Wednesday, June 17, 2015

What? You Mean Trickle Down Doesn't Work?

Posted By on Wed, Jun 17, 2015 at 11:30 AM

I didn't read this in The Nation or some other lefty journal. It was on the CNN Money website. The observation didn't come from some pinko/socialist/Harvard-teaching/Vermont-living/Kenyan-born Democratic politician. It came from research conducted by the International Monetary Fund. Its conclusion, in the words of the CNN Money subhead:
Wealth does not trickle down from the rich to the poor. Period.
In fact, concentration of wealth in the hands of the rich, the report concludes, is bad for the economy. In the words of the report itself:
[I]f the income share of the top 20 percent (the rich) increases, then GDP growth actually declines over the medium term, suggesting that the benefits do not trickle down.
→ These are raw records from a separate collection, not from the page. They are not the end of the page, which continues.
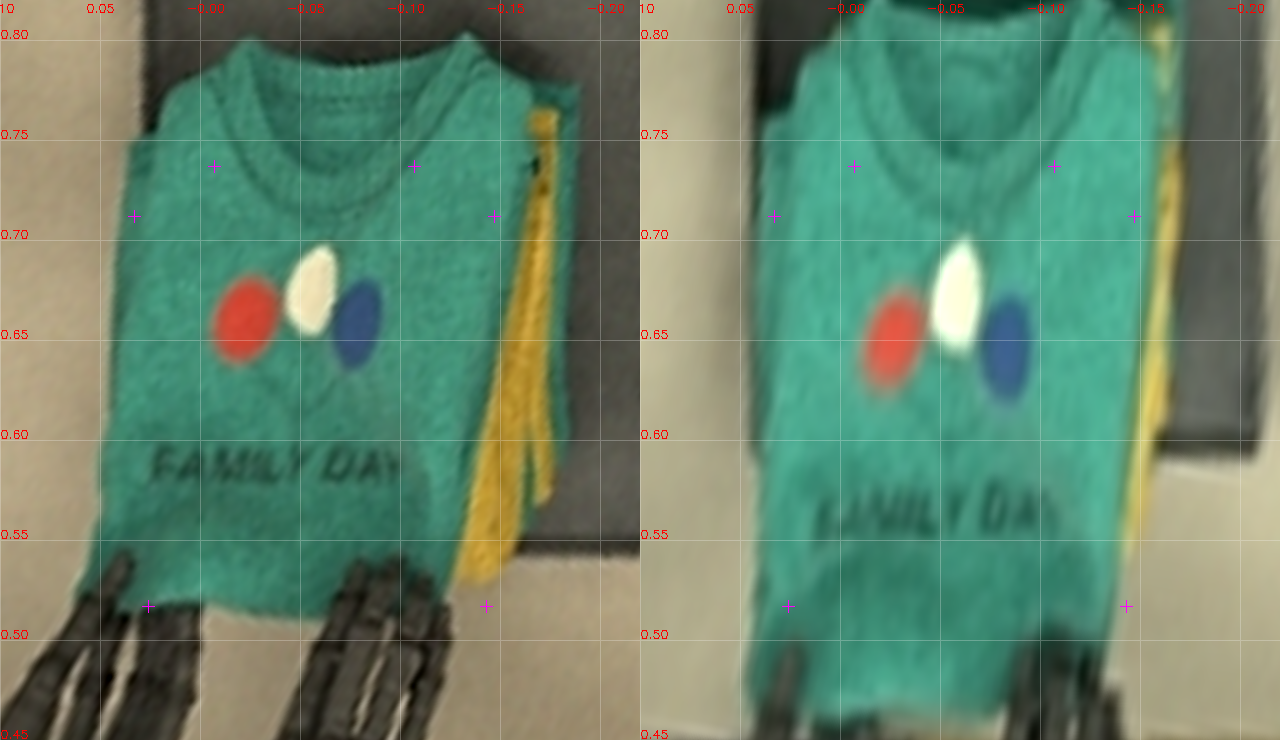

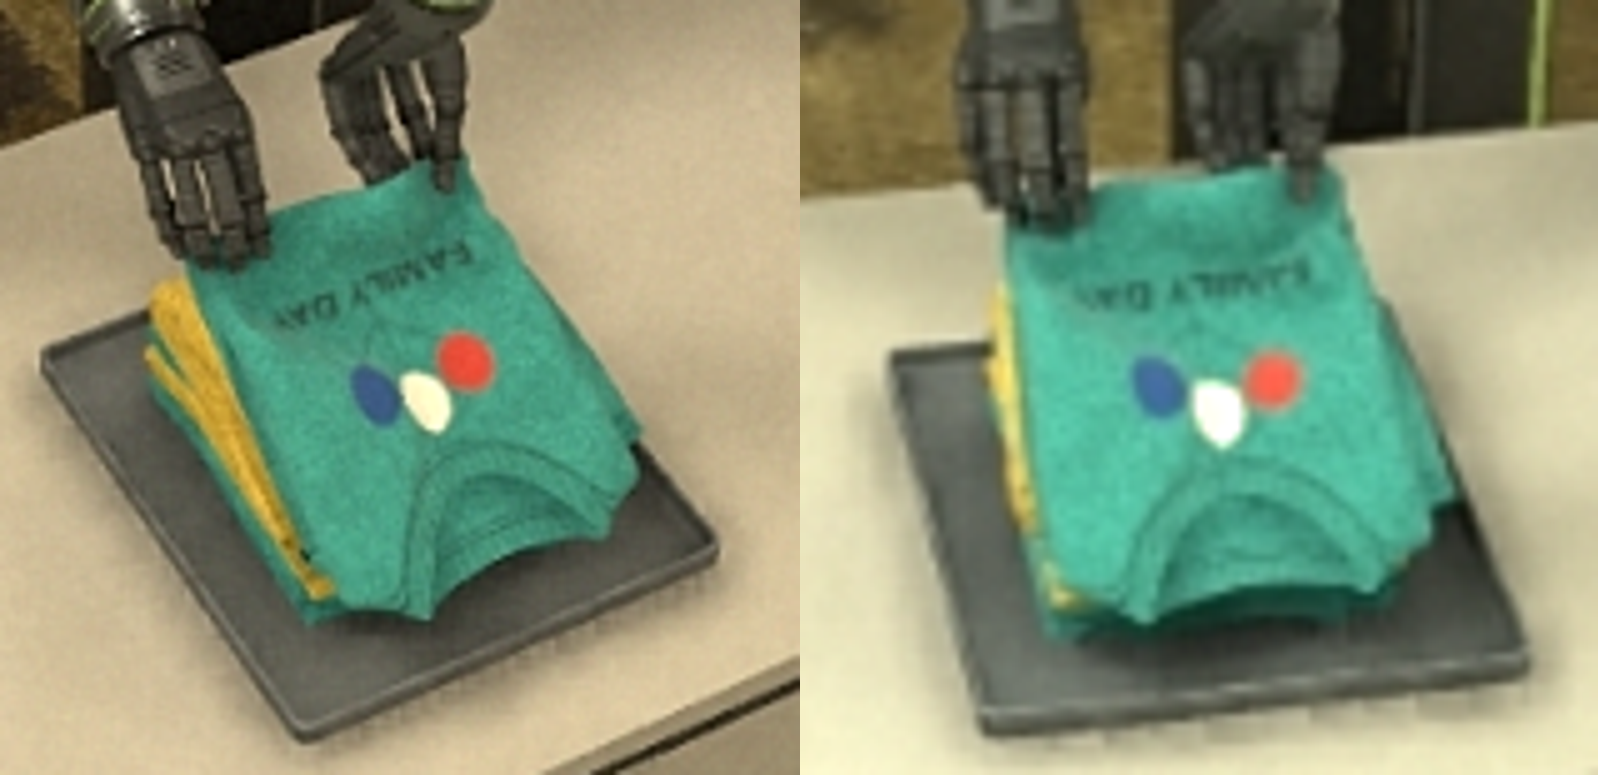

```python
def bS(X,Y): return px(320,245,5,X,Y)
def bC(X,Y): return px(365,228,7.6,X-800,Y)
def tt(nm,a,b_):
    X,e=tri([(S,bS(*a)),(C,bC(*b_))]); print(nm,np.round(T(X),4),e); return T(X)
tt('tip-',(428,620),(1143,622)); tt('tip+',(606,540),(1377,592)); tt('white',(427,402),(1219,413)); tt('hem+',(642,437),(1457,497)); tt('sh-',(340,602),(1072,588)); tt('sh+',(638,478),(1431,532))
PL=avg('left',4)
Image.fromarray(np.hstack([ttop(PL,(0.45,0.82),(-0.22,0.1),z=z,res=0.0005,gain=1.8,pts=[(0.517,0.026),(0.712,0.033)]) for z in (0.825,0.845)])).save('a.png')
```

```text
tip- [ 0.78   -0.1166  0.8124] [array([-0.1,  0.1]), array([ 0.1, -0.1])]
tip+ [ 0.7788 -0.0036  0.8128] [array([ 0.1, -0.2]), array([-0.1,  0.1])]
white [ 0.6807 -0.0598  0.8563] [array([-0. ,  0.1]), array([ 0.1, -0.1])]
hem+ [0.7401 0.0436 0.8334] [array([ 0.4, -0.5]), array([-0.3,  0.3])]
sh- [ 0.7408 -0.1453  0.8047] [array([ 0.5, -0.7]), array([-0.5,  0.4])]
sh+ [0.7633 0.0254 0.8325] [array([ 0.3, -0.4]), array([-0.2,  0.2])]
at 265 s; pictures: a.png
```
In contrast, an increase in the income share of the bottom 20 percent (the poor) is associated with higher GDP growth. The poor and the middle class matter the most for growth via a number of interrelated economic, social, and political channels.
So, income inequality is a problem, not just for the people at the lower portion of the income ladder, but for the entire economy. And here are the report's general recommendations for lessening inequality.
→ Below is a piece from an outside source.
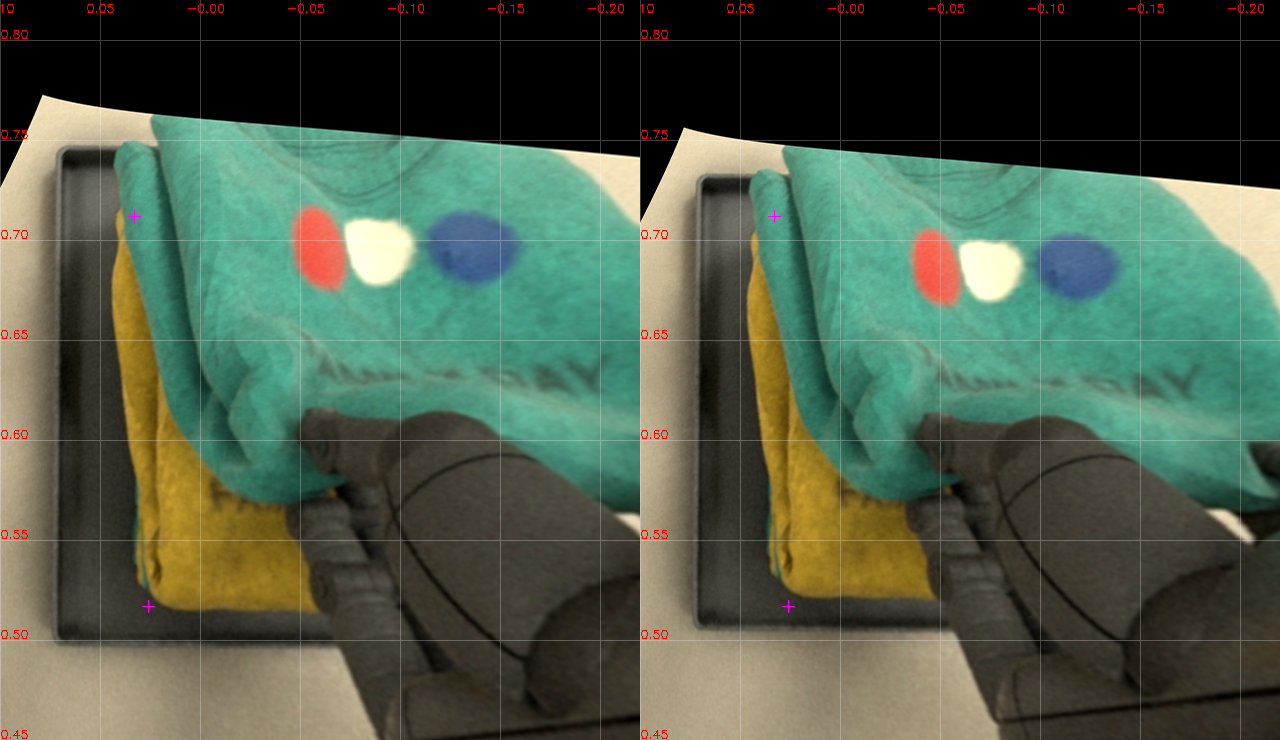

Irrespective of the level of economic development, better access to education and health care and well-targeted social policies, while ensuring that labor market institutions do not excessively penalize the poor, can help raise the income share for the poor and the middle class.
Interesting. Maybe the notion that making the rich richer is good because they're the "Job Creators" (The word "creator" in that term was carefully chosen to evoke God-like images of The Creator) and their wealth will trickle down to others is a self serving myth created by those at the top of the heap and their enablers. And maybe, if wages were higher and social/educational programs were stronger, we'd all be better for it—except, of course, the folks who have benefitted the most from our current robber-baron levels of income inequality.